LS Rules Amended To Ensure Listed Question Will Be Taken Up Even If The Member Tabling It Skips House

The Economic Times, February 20, 2010

THREE months after the Lok Sabha faced the embarrassment of Question Hour collapsing, rules have been amended to ensure that a listed question will be taken up even if the member tabling it skips the House.

The Rules Committee of the House on Thursday made major changes for smooth functioning of the Lower House. It decided that a question, for which notice has already been given, will be taken up. This would mean that even if the member who raises it is absent from the House, the question will not be allowed to lapse.

If on a question being called it is not asked or the member in whose name it stands is absent, the Speaker may direct that the answer to it be given,? the committee has said. The Rajya Sabha has already amended its rules on these lines. In the Upper House, if a member in whose name the question stands is absent, the chairman can direct that the answer be given.

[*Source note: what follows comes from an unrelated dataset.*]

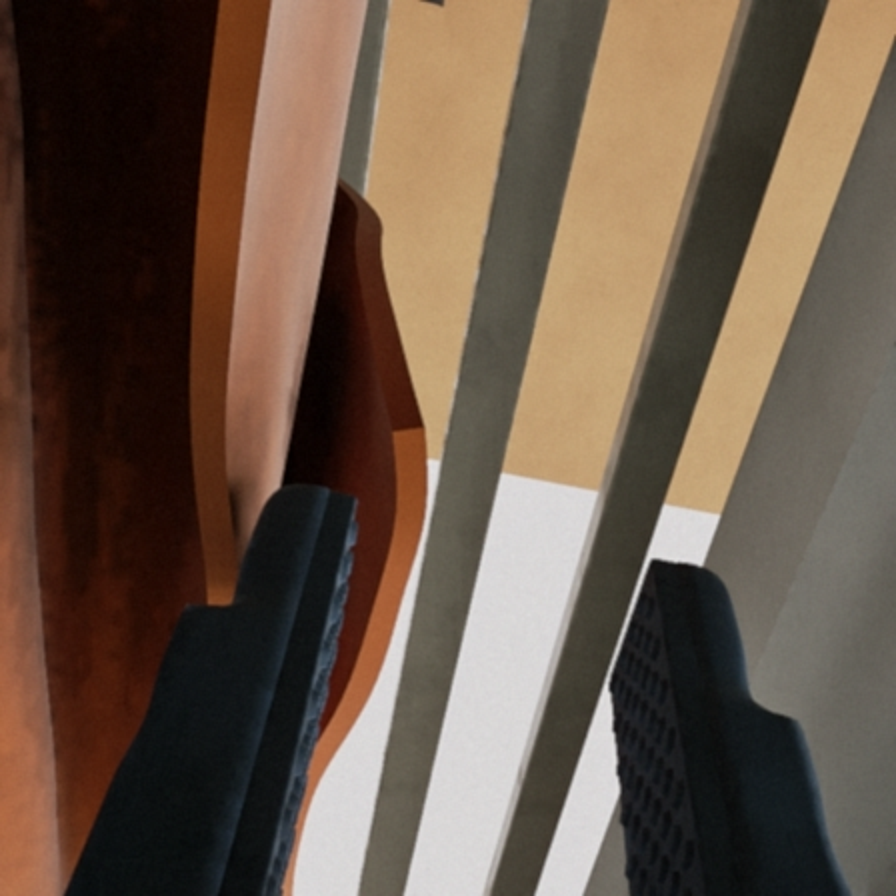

Earlier, a question was not taken up in the House if the member in whose name it was listed was absent. During the last Winter Session of Parliament, proceedings in the Lok Sabha collapsed because as many as 28 members who had raised questions skipped Question Hour. Speaker Meira Kumar adjourned the House after taking up just three questions. The episode, which had paralysed Question Hour, had left the House and the government shamefaced. In the Rajya Sabha too many questions could not be taken up due to members skipping Question Hour, forcing chairman Hamid Ansari to say that absenteeism was a ?virus?.

The Lok Sabha Rules Committee also made other changes, which include lifting the ban on members wearing badges in the House. They can now wear the tricolour insignia on their dress inside the House.

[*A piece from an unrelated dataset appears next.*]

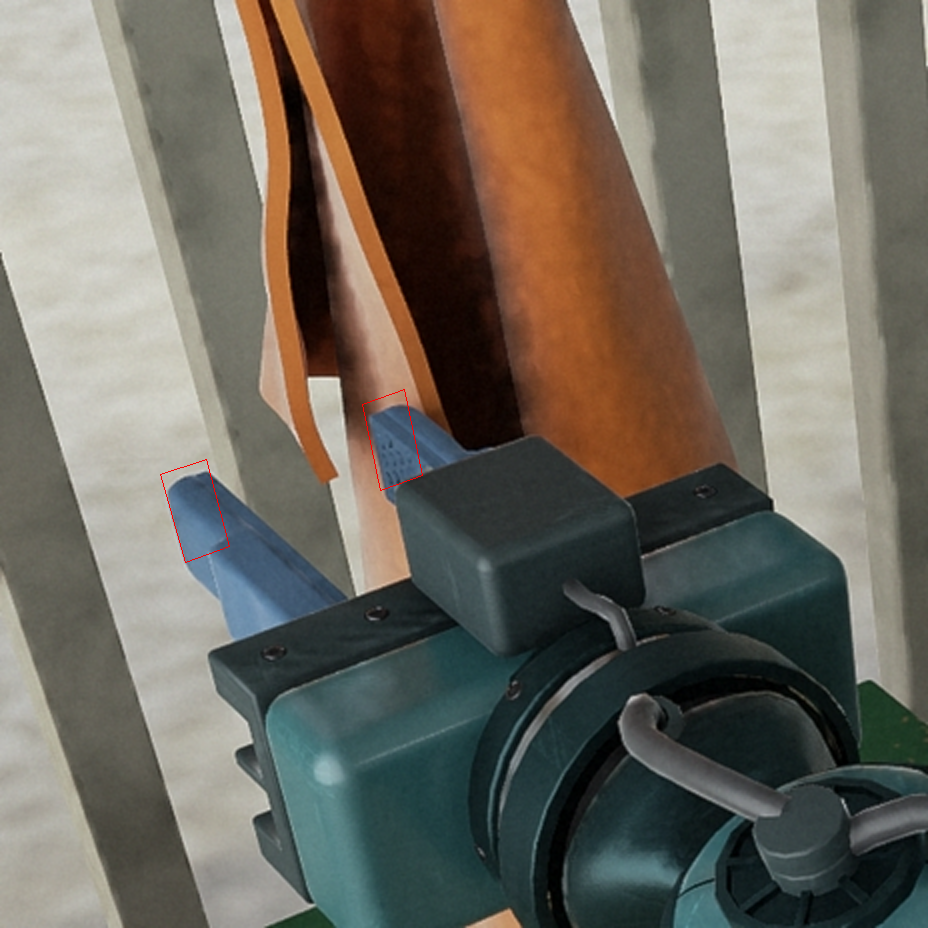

Further, the committee also decided that if Question Hour was dispensed with for any reason on a particular day, answers to listed oral and written questions shall be deemed to have been laid on the table by the ministers to whom such questions are addressed and will form part of the proceedings of the day.

The committee recognised the fact that two separate commissions had been set up for the Scheduled Castes (SCs) and Scheduled Tribes (STs), bifurcating the one originally constituted for both segments. This needed another amendment.

TO SAVE HOUSE DIGNITY

During the last Winter Session, proceedings in the Lok Sabha collapsed because as many as 28 members who had raised questions skipped Question Hour. Speaker adjourned the House after taking up just three questions.